Analyst · B. Riley. Please go ahead.

That's good to hear. Thanks.

Operator

Operator

The next question comes from James McCulloch with Private Investor.

James McCulloch

Analyst · Private Investor.

Thanks for taking my call. A couple of questions. First, on the U.S. operations and the prior analysts just touched on the backlog. You mentioned there was some lumpiness and delays due to the government shutdown. However, it doesn't look like those delays resulted in any increase in backlog. So from last quarter, sales were down about $0.5 million on a quarterly run rate and the backlog was down about $3 million. So I would have expected maybe any delays in purchase orders to show up in an increased backlog. Is there any seasonality on the order rate or any other factors in the fourth quarter that might have impacted the incoming order right?

Desmond Wheatley

Analyst · Private Investor.

Yes. So the same answer I just gave, Jim, really. It's all just a down to timing. I'm not - the problem - these things are not very well measured quarter-by-quarter. Third quarter it was up 149% over prior year. And from an order cadence point of view, it's really just the answer I just gave to Chris. It's lumpy. It's going to move around. And we're not going to do a very good job of predicting it in the early days. We don't have a lot of historical data to go on. But again, all the indications are of macro growth across the board. But we'll keep working to find other opportunities, of course, as well. Not - again, not because I'm concerned, but because it's prudent, and I want more and more growth. I'm very aggressive about this. I'm not looking at treading water here.
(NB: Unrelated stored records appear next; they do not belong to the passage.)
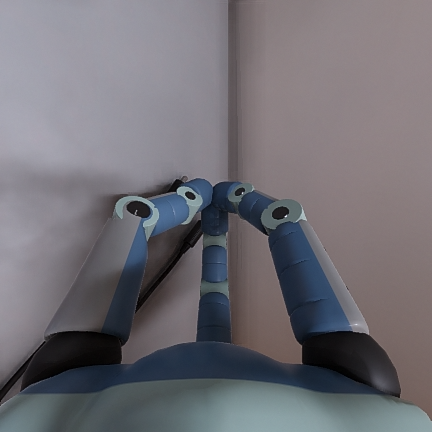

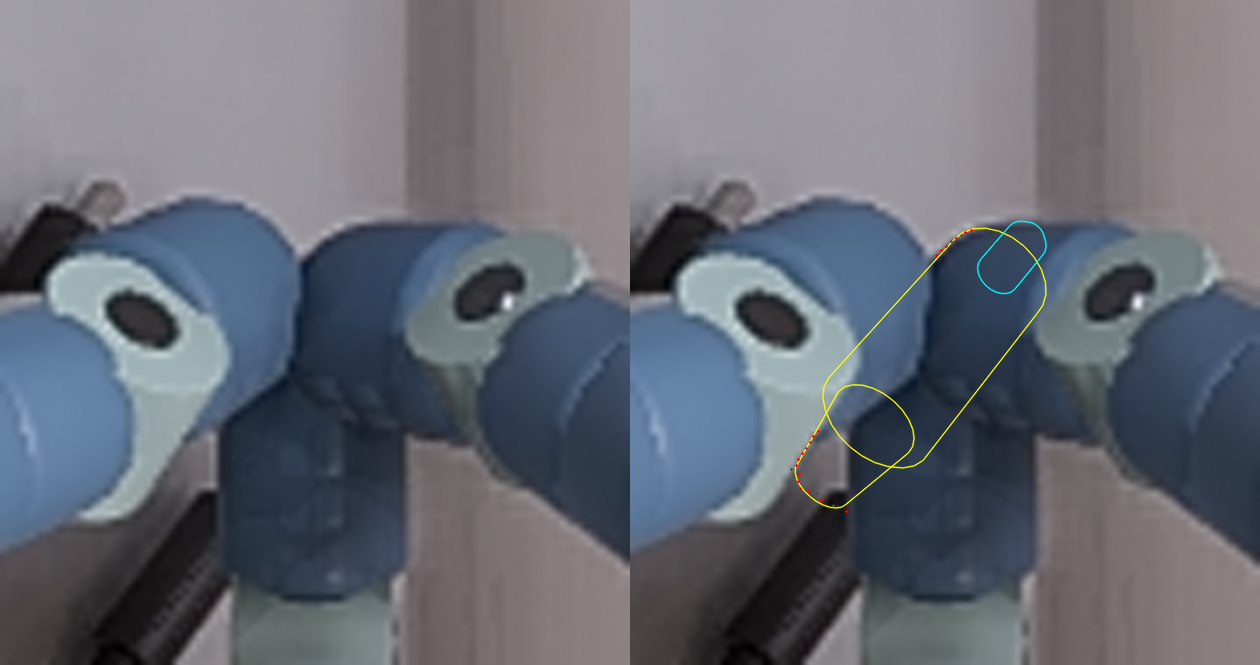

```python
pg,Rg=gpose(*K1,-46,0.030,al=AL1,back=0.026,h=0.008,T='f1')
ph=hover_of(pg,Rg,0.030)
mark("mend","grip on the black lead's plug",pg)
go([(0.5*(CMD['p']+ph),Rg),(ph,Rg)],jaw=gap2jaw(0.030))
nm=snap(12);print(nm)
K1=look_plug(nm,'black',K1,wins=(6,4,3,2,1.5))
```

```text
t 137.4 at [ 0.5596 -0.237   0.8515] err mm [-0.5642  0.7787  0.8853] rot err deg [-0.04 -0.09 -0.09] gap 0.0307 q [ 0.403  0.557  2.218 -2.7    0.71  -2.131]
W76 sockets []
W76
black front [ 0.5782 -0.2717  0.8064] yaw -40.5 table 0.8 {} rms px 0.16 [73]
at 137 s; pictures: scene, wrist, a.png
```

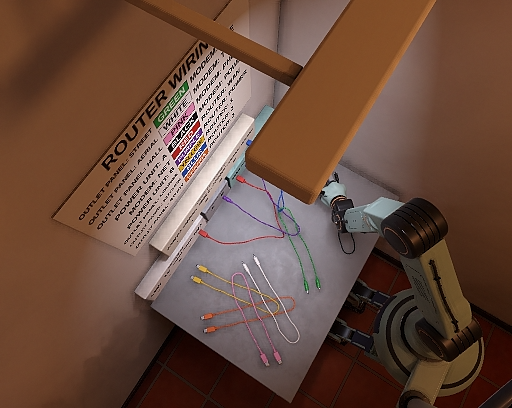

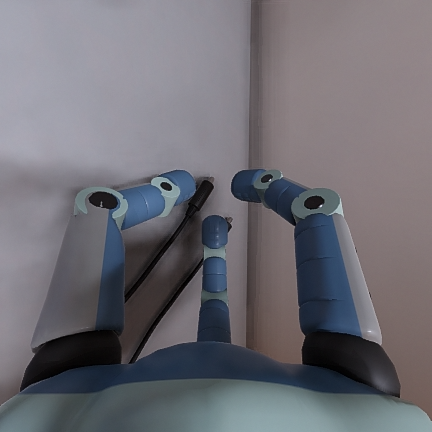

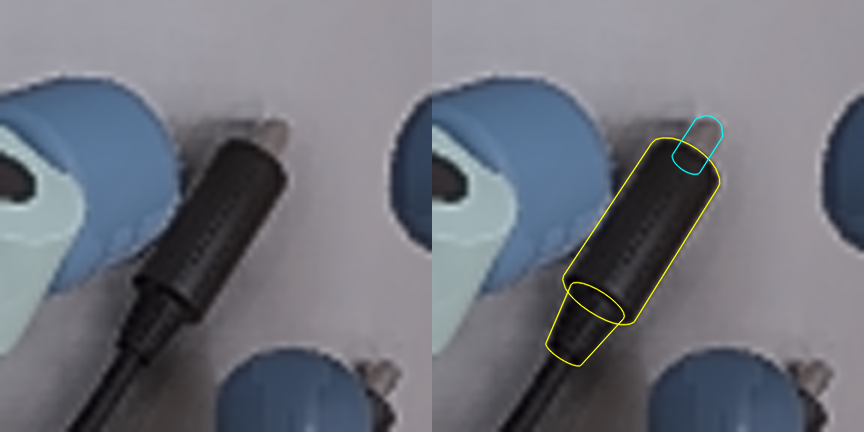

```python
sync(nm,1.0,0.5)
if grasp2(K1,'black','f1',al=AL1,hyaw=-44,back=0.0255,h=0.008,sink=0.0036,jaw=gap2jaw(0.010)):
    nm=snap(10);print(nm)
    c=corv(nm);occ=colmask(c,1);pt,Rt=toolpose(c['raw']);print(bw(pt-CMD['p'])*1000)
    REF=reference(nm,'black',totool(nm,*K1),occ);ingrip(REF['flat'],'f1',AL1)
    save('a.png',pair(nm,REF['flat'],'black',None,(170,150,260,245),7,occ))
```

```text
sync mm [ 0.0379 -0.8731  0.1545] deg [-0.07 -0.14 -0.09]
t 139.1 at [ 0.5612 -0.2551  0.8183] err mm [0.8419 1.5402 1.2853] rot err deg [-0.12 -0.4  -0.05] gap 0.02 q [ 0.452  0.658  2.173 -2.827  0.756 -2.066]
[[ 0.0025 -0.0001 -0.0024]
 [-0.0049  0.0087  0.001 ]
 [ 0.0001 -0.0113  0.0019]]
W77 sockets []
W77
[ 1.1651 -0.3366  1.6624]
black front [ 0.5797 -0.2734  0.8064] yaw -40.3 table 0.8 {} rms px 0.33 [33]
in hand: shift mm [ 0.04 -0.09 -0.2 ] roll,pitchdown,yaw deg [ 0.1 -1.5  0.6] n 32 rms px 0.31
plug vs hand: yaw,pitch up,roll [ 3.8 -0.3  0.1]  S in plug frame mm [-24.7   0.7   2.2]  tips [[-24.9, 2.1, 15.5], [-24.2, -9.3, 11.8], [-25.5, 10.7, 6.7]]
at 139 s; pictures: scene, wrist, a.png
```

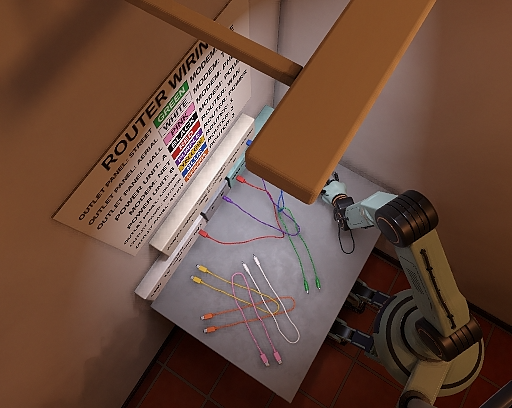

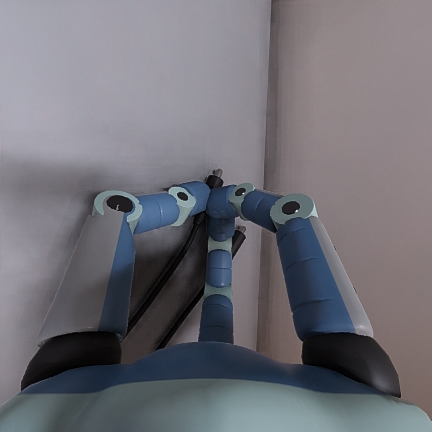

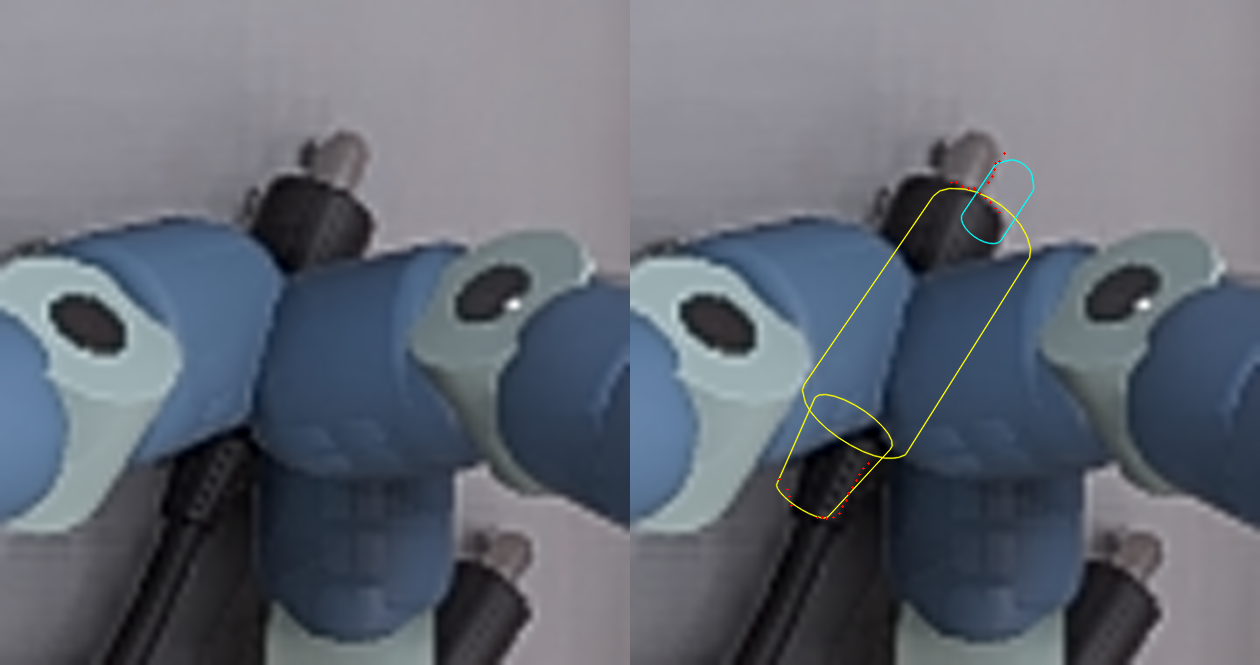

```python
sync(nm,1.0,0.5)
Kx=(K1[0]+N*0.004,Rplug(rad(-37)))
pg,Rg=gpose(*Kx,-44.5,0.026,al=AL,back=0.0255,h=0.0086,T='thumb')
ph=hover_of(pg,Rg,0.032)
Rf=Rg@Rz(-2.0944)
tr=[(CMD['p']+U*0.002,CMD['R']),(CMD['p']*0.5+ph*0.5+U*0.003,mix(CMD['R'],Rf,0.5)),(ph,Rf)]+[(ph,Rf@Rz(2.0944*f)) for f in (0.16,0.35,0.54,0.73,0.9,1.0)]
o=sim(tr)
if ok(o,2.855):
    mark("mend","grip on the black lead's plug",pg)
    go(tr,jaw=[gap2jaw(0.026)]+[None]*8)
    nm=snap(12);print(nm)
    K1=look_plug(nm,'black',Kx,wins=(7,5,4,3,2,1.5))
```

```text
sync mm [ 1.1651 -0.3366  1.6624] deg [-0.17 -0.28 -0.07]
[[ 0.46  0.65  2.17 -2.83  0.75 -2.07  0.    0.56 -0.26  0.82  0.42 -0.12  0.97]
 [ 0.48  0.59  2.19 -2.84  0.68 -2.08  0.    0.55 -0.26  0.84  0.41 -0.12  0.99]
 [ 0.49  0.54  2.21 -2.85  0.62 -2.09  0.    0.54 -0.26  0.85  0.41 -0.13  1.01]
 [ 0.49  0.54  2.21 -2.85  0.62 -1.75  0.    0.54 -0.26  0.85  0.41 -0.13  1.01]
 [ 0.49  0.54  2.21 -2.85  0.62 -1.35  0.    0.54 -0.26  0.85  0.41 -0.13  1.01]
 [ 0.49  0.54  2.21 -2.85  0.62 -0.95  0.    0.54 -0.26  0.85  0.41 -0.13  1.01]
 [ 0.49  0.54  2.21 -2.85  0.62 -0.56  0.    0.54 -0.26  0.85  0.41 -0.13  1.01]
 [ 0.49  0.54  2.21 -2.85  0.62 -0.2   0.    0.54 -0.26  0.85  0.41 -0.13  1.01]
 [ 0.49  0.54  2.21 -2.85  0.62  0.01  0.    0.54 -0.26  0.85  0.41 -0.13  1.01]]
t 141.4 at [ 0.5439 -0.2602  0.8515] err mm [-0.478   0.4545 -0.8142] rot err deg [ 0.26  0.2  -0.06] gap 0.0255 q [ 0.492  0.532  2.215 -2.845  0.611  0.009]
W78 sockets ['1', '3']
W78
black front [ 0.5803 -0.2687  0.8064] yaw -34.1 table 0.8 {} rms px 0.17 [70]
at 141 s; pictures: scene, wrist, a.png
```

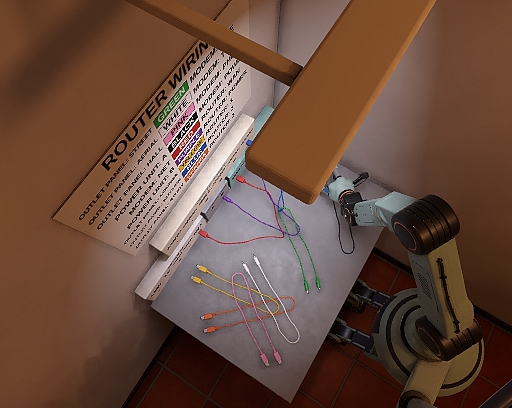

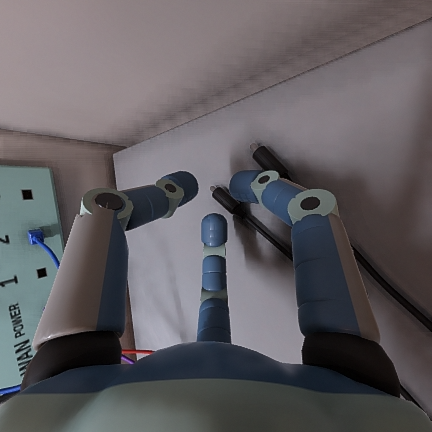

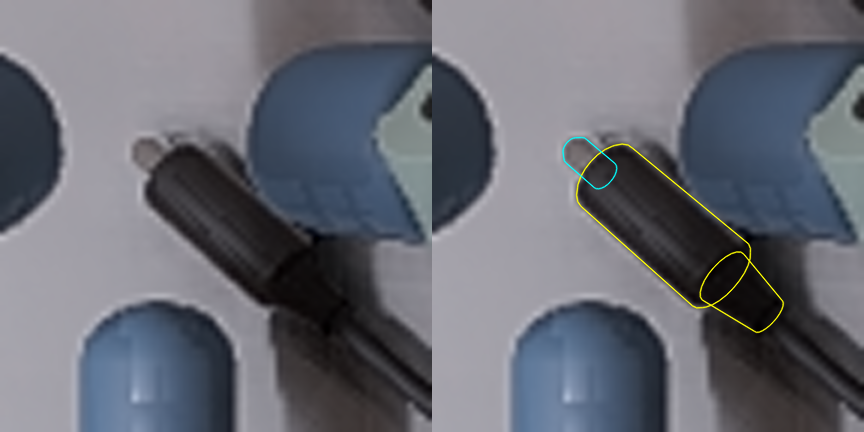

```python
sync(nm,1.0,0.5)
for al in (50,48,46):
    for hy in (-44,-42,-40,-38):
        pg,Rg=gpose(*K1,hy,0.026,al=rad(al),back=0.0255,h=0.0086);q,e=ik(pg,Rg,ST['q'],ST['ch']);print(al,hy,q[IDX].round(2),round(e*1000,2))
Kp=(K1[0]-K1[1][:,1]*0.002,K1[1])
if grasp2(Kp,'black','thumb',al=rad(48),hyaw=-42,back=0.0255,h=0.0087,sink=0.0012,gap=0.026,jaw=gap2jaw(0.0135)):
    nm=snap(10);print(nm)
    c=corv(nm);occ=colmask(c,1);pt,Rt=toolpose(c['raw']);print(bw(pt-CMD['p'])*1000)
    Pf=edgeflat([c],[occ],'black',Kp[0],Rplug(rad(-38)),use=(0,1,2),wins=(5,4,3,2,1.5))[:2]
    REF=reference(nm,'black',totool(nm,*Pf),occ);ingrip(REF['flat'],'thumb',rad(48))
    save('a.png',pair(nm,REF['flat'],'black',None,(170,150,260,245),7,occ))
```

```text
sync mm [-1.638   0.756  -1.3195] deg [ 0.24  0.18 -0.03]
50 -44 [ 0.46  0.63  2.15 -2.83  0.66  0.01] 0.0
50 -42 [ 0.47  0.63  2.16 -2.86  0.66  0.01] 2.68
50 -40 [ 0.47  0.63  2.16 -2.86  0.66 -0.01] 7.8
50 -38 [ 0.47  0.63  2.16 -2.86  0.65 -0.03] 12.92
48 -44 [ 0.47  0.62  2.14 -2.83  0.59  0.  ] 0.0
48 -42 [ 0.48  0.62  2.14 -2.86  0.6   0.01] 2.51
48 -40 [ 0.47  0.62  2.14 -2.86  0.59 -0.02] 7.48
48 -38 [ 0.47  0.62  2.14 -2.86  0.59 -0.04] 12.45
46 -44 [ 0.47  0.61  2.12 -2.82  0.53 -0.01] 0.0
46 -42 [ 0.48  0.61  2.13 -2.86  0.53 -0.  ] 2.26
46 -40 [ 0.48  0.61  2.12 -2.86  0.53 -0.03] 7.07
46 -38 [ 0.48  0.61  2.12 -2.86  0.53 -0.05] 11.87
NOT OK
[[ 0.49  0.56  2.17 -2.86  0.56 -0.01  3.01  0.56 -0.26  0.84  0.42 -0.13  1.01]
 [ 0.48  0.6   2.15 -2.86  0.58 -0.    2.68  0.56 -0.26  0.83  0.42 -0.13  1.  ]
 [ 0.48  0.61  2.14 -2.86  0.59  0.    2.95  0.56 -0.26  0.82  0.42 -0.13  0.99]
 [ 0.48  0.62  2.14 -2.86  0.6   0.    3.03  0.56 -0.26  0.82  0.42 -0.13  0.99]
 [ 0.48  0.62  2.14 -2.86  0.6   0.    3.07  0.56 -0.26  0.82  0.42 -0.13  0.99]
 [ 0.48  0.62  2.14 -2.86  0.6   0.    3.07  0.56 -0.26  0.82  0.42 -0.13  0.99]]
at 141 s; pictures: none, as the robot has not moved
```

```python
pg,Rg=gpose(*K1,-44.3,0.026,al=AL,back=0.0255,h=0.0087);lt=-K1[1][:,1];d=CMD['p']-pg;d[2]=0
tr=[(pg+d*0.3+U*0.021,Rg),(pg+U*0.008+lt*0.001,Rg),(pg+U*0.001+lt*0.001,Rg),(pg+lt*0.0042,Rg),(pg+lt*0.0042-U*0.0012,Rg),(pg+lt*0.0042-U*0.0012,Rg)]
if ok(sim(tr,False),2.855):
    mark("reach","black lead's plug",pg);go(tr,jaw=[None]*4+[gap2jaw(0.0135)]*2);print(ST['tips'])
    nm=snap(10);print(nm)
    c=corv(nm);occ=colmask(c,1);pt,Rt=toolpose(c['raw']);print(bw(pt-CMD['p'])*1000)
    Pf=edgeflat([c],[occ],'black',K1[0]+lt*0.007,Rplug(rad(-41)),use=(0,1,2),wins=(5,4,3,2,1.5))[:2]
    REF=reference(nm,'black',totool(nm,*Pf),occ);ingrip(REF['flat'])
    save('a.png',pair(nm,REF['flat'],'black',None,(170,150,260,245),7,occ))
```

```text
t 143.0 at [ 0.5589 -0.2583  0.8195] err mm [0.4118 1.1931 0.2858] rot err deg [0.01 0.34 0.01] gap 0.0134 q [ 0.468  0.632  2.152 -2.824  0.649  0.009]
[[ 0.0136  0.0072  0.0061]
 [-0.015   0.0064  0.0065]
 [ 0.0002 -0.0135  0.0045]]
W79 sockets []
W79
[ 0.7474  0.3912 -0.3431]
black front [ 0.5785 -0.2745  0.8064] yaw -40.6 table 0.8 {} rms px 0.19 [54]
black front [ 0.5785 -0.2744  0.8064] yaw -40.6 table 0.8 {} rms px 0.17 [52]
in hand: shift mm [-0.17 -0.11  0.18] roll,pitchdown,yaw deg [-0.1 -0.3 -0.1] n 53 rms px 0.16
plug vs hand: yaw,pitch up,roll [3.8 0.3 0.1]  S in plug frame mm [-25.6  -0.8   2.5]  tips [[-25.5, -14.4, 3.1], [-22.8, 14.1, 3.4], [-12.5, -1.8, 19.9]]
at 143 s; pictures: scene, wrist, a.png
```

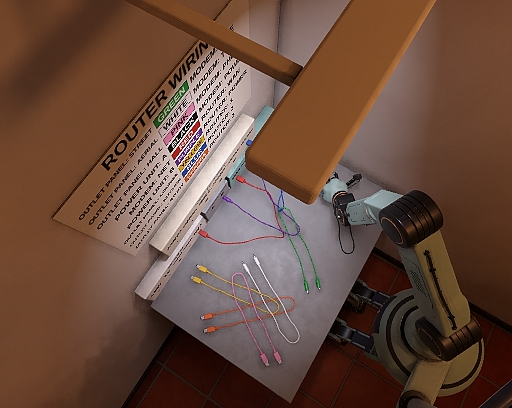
We're looking at continuing this meter growth, and we're going to.

James McCulloch

Analyst · Private Investor.

Well, I think - the Street would also appreciate the additional growth opportunities reflected in the share price. So - the other issue was on the gross margins going into next year. I think you've mentioned that in the first quarter, there's about a $12,000 per unit cost savings through engineering improvements, material improvements, as well as that 8.5% price increase, which would take effect fully take a face in the first quarter. Back of the notebook numbers, do you have any clarity on gross margins going into next year. It looks like they should improve just on those two factors alone to over 20%. So do you have any clarity for the group on that/

Desmond Wheatley

Analyst · Private Investor.

Yes. In fact, in my comments, my prepared comments, I was more aggressive than that. I think we get better than 20% improvement in gross profitability. And then I went one step rather than that and did the back in napkin arithmetic for you, you can see that with those -- with that rate of gross profitability, we would basically -- had we had the same way of growth possibility that we're anticipating in the first quarter and moving forward. And again, we're not going to stop improving that either. But just on the numbers that we're talking about today had we had that same level of gross profitability throughout all of this year, we would have been pretty close to breakeven right now.

James McCulloch

Analyst · Private Investor.

Question just on the European operations. Are there any potential delays just on the qualification process either for all of Europe or individual municipalities or countries? Are you looking at a European standard that once that's or do you have...

Desmond Wheatley

Analyst · Private Investor.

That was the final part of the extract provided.